A research overview for mining source code repository based on a few seminal papers in the area.
It appears that there had been quite a bit of research in the area in the past decade, M.S.R(mining software repositories) has been the biggest workshop at ICSE and now a separate conference co-located with ICSE for 10 years. There has been some papers from PLDI that leverages code mining to solve certain problems.
There was a good overview paper on mining software repositories
“The Road Ahead for Mining Software Repositories”
and Tao Xie from UIUC actually maintained a bibliography of all the notable works in the field of software mining
A brief summary, it seems that
(1) There are three types of repositories that people mine for information on softwares, Historical repositories(svn logs.etc), Run-time repositories(deployment logs) and Code repositories(github, source forge, google code)

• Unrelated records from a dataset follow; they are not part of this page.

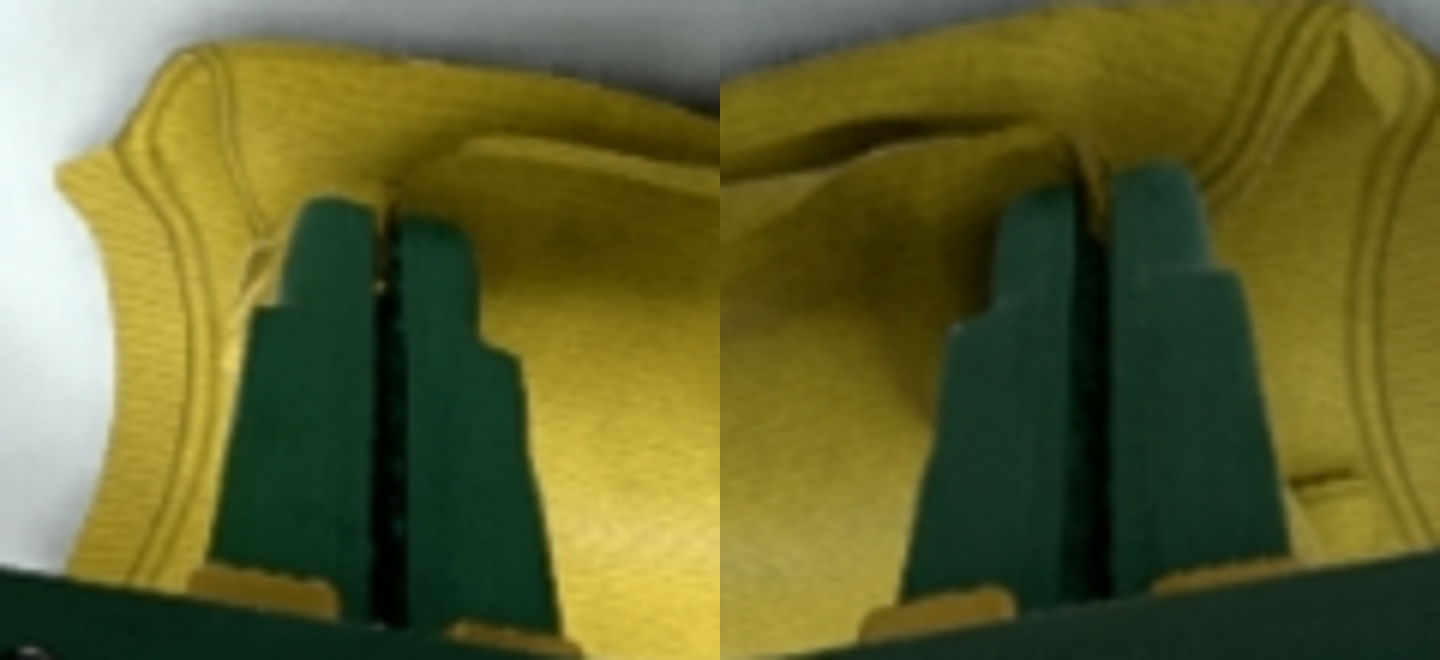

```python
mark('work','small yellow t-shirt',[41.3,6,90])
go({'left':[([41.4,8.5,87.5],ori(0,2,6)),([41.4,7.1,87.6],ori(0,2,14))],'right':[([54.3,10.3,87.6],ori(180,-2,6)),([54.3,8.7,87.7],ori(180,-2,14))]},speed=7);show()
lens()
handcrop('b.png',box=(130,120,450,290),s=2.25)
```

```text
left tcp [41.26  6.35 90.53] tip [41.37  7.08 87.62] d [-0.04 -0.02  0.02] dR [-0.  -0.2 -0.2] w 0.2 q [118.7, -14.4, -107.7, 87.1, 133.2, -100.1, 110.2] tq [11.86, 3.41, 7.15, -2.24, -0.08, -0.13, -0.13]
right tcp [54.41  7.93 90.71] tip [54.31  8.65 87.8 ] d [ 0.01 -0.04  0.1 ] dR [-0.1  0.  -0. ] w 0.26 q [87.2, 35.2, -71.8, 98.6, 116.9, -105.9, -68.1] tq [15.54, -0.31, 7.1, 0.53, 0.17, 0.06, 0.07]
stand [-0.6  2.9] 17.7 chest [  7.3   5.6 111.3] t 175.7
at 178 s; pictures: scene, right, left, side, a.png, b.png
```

(2) Existing researches using the repository
- Reusing Code and assisting programming
- locate uses of code such as library APIs, and attempt to match these uses to the needs of a developer (this is the closest to what we discussed). There are a large number of publications in this area.

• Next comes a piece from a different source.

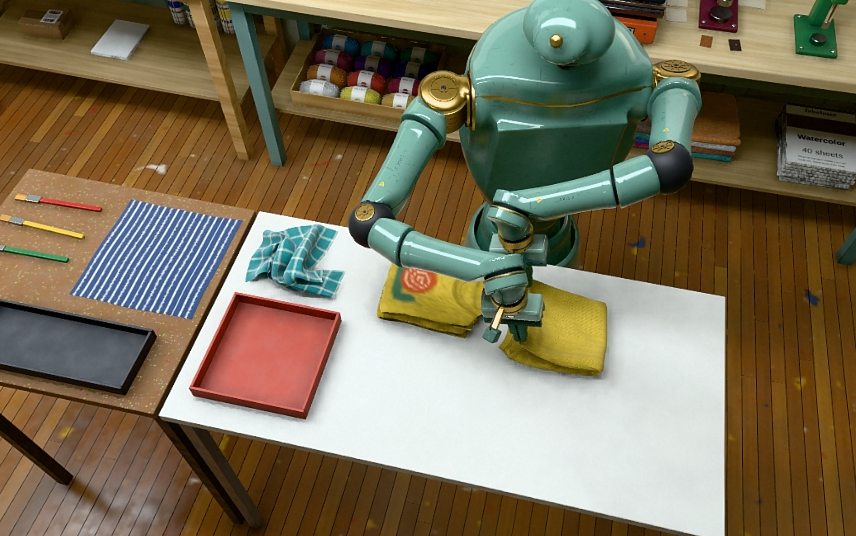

- Jungloid Mining: Helping to Navigate the API Jungle, a well cited PLDI paper that uses repositories to infer type downcasts information that usually is not available statically. (I have a summary for this paper)
- A list of notable past works on assisting programminghttps://sites.google.com/site/asergrp/dmse/setasks#programming
- Understanding Software Systems.
- Use history logs to understand rationale for certain unexpected designs in the code.
- Propagating Changes
- changes to interface (Kathyrin’s PLDI paper on systematic changes)
- automate change propagation can help avoid bugs
- code that change frequently together in the past are likely to change frequently in the future (historical repositories)
- Predicting and Identifying Bugs
- best bug predicators are prior bugs and prior changes, i.e., chose that has bugs in the past is likely to have bugs in the future
- A list of works on static defect detection (bug detection) https://sites.google.com/site/asergrp/dmse/setasks#staticdefect
- Understanding Team Dynamics
- Monitor and predict the productivity of a software engineering team through mails and IRC chats
- Improving the User Experience
- prevent users perform actions that are reported to be “buggy” by other users
Some of these work uses code similarity, but a lot of them don’t rely on code similarity measures. There is a good combination of data mining and programming language techniques.